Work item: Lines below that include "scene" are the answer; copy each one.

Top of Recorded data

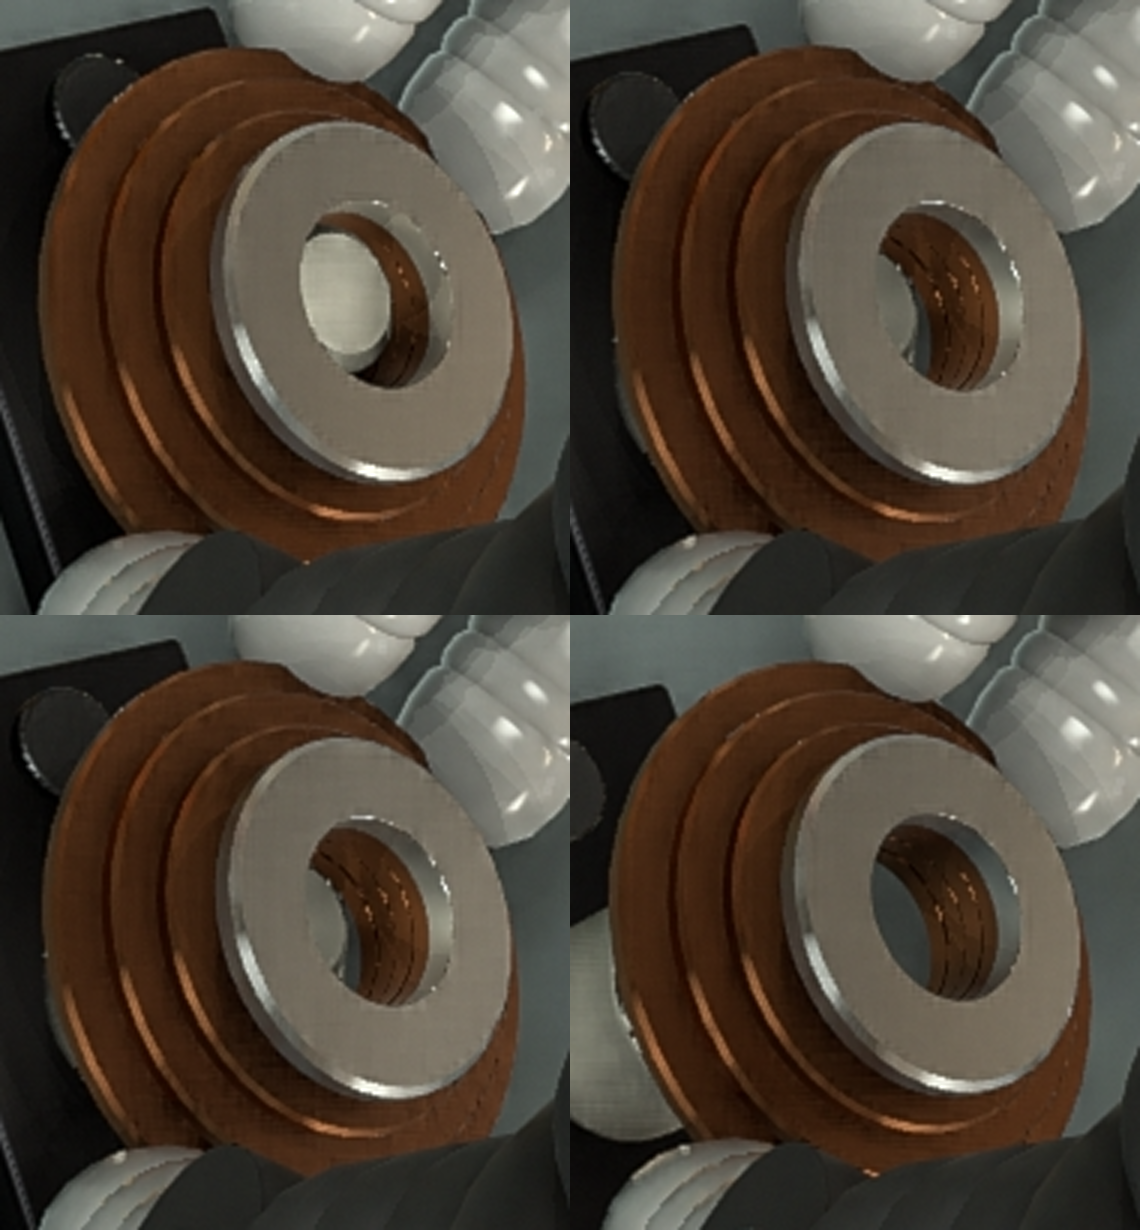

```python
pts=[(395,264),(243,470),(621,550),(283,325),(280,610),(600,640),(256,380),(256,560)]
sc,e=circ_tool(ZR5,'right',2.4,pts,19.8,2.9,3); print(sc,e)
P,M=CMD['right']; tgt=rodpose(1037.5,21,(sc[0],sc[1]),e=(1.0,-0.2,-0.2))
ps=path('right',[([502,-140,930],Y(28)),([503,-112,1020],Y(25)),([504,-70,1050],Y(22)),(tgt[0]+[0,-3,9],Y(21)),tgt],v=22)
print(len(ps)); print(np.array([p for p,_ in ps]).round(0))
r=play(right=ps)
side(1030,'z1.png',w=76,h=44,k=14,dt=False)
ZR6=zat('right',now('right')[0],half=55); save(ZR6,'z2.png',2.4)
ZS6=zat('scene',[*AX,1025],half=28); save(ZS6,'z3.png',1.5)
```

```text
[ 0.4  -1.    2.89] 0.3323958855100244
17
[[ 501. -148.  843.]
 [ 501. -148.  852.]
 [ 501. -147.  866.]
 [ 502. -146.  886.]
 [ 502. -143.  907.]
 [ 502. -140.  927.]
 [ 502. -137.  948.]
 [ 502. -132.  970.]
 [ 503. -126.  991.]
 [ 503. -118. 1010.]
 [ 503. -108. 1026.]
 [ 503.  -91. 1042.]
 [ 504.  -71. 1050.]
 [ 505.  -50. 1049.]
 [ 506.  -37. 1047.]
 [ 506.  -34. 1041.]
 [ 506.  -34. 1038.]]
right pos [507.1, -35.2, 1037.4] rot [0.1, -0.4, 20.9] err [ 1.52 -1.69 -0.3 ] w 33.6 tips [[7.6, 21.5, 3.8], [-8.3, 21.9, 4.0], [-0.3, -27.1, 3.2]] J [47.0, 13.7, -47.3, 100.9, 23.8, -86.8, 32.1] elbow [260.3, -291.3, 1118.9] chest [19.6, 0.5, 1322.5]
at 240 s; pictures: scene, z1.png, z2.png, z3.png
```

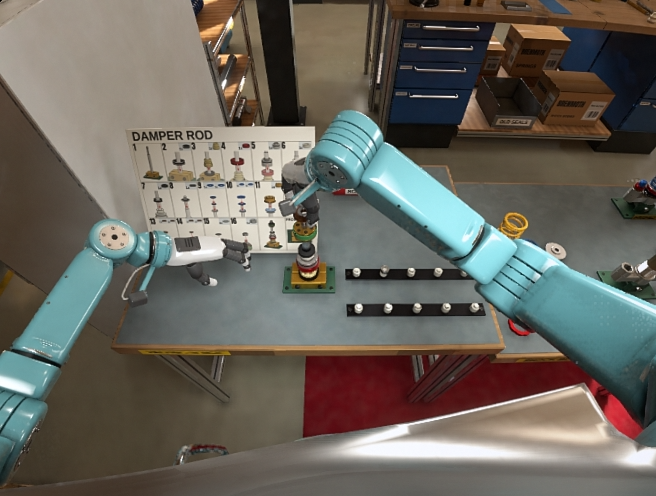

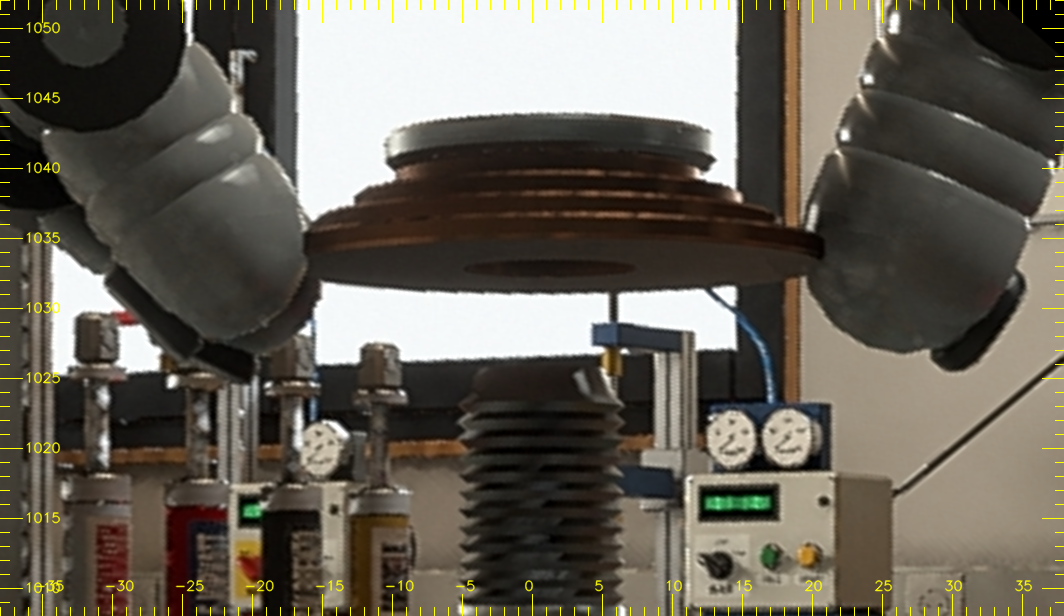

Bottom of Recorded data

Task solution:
ZS6=zat('scene',[*AX,1025],half=28); save(ZS6,'z3.png',1.5)
at 240 s; pictures: scene, z1.png, z2.png, z3.png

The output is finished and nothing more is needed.